The defendants stood mute and attempted to reserve whatever objections may have been available to them. The defendants permitted the court to go through with a new trial without objection, hoping for a favorable outcome, and now, after a conviction, bring this objection.
It thus becomes necessary for us to examine the law and rules of criminal procedure as they existed at the time.
In State v. Bronkol, 5 N.D. 507, 67 N.W. 680, 681 (1896), the North Dakota Supreme Court held that arraignment and entry of plea were required under North Dakota law before trial could be legally held. The court stated:
"The sole function of a trial jury in a criminal case is to determine an issue of fact joined between the accused and the state; and, until such issue is joined by plea to the indictment, there is no warrant in the law for either calling or swearing a jury. The statute is imperative that such issue shall be joined unless the indictment is disposed of either by motion or by demurrer; and, where the defendant stands mute, the plea of not guilty is required to be entered of record in his behalf. [Citation omitted.] To enter upon the trial after swearing a jury, but before the entry of a plea to the indictment, has frequently been held to be such prejudicial error as will entitle the accused to a new trial."

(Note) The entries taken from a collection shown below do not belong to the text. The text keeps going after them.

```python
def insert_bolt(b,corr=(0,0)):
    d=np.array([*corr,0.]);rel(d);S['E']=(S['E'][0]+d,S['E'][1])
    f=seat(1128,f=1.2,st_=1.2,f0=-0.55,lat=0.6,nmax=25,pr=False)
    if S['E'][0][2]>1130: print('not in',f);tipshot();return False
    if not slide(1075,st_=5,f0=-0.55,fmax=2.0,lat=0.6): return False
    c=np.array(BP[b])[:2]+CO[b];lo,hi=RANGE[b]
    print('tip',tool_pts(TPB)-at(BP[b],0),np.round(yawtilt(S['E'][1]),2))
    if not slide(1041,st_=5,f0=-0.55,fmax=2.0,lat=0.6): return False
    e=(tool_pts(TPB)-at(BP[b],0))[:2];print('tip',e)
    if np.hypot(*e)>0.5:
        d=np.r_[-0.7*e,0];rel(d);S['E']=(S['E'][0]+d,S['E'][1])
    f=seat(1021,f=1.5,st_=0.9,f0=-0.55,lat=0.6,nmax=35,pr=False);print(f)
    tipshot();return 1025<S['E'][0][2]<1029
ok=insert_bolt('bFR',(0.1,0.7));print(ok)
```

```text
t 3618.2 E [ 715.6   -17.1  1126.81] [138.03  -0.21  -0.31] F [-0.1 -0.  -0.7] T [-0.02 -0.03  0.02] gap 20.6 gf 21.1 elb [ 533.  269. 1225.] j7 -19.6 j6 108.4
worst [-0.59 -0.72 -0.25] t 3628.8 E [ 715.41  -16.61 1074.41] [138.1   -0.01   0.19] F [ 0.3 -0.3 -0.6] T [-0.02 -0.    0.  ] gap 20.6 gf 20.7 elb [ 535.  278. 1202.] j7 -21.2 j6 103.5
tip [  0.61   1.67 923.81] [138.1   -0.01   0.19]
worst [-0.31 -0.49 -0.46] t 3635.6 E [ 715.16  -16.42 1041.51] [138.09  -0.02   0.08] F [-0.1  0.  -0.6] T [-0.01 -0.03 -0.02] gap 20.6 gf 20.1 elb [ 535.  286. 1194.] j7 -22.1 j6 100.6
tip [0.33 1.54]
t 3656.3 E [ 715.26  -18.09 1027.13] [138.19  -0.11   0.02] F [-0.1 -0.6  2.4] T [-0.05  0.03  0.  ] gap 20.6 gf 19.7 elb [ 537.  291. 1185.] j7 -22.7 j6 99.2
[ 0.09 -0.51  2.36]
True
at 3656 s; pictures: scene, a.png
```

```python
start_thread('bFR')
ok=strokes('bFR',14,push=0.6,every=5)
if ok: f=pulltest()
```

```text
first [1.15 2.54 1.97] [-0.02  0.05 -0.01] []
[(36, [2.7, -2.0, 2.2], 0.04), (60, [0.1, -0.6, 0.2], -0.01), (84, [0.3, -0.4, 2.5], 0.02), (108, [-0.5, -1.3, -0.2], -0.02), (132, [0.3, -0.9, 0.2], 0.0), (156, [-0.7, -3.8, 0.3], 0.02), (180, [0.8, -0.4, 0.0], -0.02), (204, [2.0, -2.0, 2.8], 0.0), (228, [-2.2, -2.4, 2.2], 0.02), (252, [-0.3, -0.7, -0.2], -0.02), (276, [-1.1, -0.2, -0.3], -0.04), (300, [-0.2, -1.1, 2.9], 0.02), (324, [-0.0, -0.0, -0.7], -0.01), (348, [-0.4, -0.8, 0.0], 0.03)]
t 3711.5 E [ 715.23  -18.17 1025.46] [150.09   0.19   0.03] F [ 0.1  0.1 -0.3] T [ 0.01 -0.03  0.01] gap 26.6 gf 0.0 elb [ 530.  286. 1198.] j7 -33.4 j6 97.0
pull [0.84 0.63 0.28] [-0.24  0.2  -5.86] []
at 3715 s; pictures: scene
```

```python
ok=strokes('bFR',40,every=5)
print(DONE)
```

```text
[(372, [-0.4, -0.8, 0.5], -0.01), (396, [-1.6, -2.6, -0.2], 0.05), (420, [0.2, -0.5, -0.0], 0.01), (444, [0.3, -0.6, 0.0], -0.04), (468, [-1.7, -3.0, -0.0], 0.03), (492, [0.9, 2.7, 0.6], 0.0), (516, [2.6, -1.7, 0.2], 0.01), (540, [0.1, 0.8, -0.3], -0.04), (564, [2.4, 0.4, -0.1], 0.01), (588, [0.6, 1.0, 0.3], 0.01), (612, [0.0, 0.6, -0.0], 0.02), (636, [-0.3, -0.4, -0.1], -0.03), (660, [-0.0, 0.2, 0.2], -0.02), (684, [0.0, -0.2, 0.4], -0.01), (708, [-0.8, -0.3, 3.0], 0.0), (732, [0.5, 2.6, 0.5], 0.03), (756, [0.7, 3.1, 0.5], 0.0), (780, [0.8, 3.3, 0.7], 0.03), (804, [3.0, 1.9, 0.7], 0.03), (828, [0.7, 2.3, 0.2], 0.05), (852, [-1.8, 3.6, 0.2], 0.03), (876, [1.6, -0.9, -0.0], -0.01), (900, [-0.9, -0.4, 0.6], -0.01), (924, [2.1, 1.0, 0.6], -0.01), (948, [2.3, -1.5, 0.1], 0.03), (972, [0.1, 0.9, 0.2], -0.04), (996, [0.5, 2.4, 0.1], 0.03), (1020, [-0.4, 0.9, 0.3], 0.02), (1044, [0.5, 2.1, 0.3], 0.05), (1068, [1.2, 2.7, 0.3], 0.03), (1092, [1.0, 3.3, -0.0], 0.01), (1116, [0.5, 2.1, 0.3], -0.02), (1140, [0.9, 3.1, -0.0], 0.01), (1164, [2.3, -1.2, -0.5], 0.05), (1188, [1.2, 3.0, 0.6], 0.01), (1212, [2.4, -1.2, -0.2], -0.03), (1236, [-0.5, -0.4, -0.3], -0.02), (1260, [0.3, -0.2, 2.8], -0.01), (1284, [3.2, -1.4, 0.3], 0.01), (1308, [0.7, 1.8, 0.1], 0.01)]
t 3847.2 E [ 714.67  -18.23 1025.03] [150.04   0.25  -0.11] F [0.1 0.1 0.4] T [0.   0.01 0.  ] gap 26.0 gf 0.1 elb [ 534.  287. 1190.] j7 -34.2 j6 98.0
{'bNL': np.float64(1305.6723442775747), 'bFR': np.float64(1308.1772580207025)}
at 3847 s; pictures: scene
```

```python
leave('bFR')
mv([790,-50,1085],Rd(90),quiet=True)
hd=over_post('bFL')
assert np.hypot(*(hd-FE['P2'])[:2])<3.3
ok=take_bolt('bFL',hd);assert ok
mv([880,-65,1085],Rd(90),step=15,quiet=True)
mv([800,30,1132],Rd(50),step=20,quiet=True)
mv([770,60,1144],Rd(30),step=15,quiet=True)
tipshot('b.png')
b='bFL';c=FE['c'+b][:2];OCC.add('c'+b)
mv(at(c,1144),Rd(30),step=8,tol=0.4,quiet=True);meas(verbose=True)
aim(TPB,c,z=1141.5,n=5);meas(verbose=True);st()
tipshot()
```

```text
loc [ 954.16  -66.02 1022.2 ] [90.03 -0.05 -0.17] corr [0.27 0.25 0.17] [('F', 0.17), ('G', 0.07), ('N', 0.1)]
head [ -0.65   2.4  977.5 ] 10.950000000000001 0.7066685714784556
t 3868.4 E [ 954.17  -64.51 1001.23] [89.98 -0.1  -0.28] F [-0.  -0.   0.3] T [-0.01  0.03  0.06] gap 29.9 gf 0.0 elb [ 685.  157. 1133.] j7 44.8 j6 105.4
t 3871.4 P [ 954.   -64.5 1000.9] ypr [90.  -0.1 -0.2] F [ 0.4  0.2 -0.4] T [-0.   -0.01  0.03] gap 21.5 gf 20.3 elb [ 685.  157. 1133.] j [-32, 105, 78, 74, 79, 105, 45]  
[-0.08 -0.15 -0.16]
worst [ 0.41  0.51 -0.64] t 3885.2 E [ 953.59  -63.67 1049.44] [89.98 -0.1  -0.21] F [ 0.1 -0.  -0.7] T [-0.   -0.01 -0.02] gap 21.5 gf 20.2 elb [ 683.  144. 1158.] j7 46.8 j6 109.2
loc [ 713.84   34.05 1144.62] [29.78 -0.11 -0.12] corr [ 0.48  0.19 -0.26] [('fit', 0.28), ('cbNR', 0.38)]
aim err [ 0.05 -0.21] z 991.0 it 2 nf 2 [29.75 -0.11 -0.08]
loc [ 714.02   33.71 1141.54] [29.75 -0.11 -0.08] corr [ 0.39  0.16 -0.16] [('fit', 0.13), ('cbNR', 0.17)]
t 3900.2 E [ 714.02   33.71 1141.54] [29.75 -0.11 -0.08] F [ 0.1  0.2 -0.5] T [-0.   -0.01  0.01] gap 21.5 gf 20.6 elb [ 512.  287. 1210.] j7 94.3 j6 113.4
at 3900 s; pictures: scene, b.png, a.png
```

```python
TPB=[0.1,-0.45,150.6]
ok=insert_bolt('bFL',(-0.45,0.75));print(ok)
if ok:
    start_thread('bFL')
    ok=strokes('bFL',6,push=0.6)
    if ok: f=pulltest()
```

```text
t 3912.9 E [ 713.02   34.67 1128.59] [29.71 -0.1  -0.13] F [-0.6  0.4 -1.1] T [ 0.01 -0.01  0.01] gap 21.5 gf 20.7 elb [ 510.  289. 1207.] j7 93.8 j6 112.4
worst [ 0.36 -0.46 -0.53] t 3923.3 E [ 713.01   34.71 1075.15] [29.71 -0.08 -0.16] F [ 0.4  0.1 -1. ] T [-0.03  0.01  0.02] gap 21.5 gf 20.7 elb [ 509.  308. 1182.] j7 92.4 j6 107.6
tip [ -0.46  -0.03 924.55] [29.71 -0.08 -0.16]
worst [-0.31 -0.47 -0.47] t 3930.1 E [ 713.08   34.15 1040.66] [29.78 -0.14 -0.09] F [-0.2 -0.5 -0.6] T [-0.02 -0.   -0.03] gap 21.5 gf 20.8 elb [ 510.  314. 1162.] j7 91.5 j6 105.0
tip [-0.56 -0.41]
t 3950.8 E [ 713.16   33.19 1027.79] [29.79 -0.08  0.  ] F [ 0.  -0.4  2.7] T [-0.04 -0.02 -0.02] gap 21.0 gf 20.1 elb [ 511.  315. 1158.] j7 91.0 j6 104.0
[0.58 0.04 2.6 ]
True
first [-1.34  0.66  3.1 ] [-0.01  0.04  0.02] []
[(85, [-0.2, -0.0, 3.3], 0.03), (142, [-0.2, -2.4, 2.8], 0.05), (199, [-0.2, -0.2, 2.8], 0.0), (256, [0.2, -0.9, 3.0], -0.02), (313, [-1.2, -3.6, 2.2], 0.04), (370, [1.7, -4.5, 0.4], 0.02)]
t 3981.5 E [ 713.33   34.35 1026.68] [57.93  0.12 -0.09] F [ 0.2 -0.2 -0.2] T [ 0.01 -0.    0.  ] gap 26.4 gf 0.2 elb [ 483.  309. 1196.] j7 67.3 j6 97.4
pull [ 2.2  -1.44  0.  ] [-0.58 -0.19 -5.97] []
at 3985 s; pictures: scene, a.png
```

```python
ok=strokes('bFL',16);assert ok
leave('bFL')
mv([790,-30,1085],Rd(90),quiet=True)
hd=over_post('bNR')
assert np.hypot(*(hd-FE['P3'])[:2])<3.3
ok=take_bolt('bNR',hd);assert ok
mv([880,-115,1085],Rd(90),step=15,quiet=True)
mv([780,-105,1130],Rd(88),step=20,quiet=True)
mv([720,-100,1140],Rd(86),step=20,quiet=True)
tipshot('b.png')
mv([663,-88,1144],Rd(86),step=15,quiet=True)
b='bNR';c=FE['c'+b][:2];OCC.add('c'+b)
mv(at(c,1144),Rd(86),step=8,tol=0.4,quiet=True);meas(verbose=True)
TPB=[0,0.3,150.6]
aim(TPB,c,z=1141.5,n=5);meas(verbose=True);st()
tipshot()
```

In State v. Wester, 204 N.W.2d 109 (N.D. 1973), the court was faced with a situation where defendant went to trial without having plead and the court pronounced judgment against him on the theory that he had plead guilty. The court held that when no plea is taken and judgment is pronounced on the theory that a guilty plea has been entered, the judgment is a nullity, and, therefore, void.
The trial court was required to recognize and take into account the existing law on the subject based upon case law, rules and related items.
The trial court was aware that the law announced in Bronkol has not been modified. Rule 10 of the North Dakota Rules of Criminal Procedure was adopted in 1973 and reads as follows:
"Arraignment shall be conducted in open court and shall consist of reading the indictment, information, or complaint to the defendant or stating to him the substance of the charge and calling on him to plead thereto. He shall be given a copy of the indictment, information, or complaint before he is called upon to plead. If the defendant appears at the arraignment without counsel, he shall be informed of his right to counsel as provided in Rule 44."
Nothing in Rule 10 suggests that the arraignment is merely a formality. Under the explanatory note we find the following:
"It is an important step in the criminal case, since it formulates the issue to be tried. The United States Supreme Court has held, however, that failure to comply with the requirements of a proper arraignment is an irregularity that does not warrant a reversal of a conviction if not raised before trial. [Garland v. Washington,[235 N.W.2d 261]
232 U.S. 642, 34 S.Ct. 456, 58 L.Ed. 772 (1914)]."
Rule 10 also superseded § 29-13-09, N.D.C.C., which had provided as follows:
"Neither a failure to arraign nor, an irregularity in the arraignment shall affect the validity of any proceeding in a cause if the defendant pleads to the indictment or information or proceeds to trial without objecting to such failure or irregularity."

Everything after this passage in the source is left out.